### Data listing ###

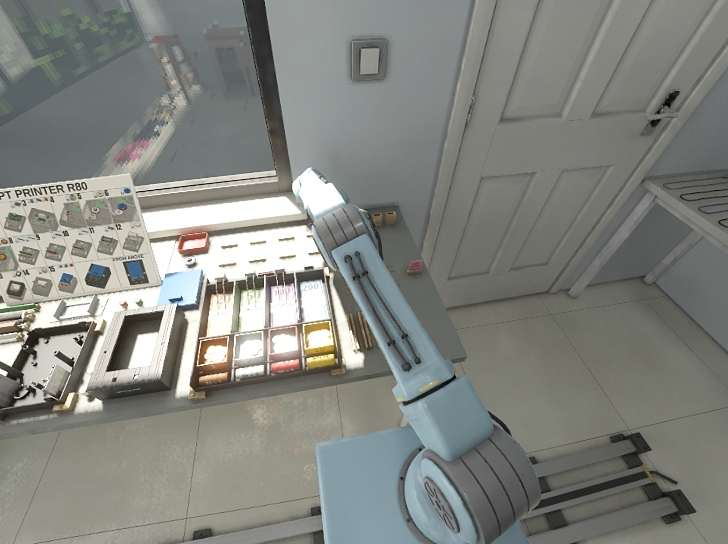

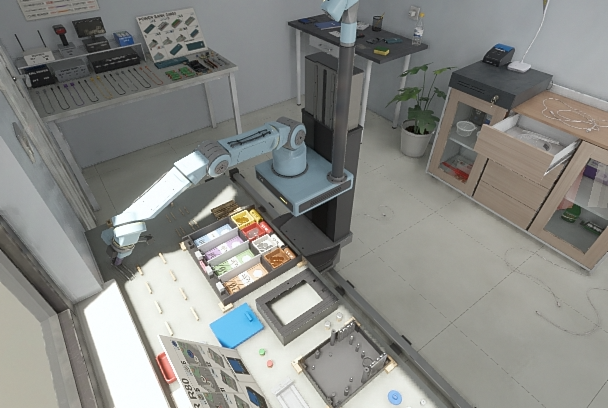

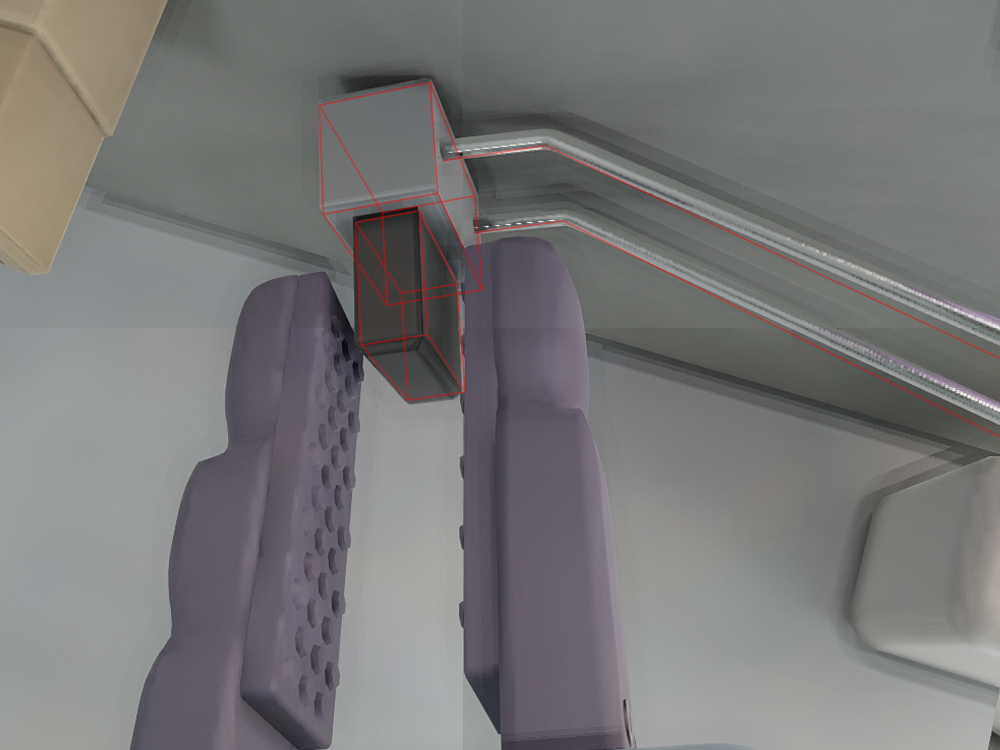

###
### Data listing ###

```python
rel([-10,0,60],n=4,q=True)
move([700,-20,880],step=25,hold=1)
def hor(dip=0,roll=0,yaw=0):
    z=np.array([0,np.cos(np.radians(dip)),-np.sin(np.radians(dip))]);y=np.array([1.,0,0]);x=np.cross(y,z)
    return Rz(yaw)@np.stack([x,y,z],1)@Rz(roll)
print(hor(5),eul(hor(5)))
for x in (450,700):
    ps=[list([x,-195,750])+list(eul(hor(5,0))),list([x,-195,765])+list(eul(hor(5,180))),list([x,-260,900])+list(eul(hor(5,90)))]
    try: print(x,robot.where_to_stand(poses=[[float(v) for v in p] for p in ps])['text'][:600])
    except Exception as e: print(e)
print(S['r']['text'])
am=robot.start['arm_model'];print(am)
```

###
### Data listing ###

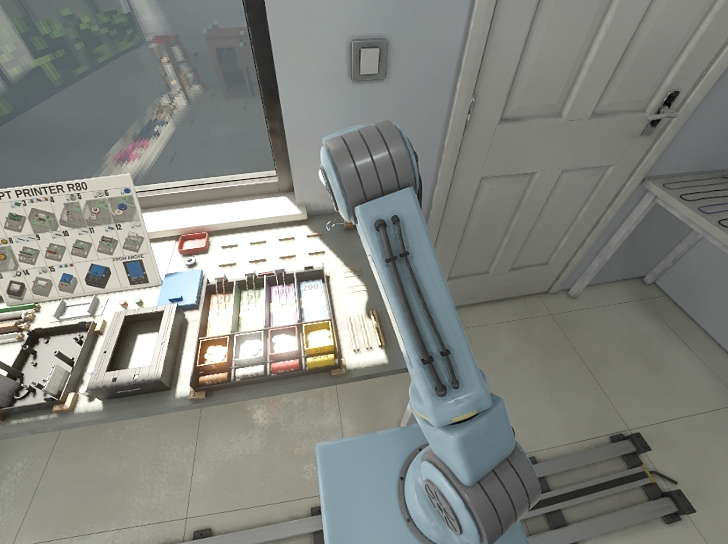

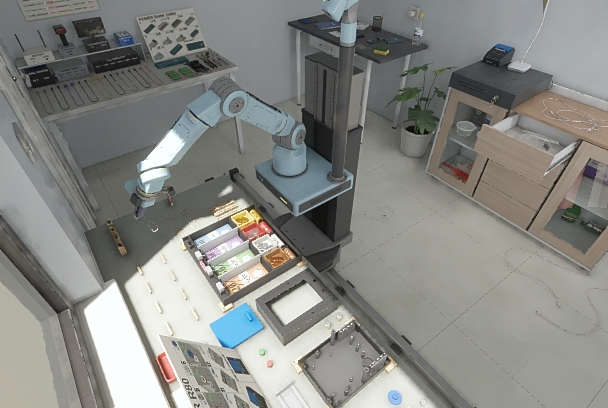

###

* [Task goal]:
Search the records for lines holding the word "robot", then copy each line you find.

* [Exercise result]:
    try: print(x,robot.where_to_stand(poses=[[float(v) for v in p] for p in ps])['text'][:600])
am=robot.start['arm_model'];print(am)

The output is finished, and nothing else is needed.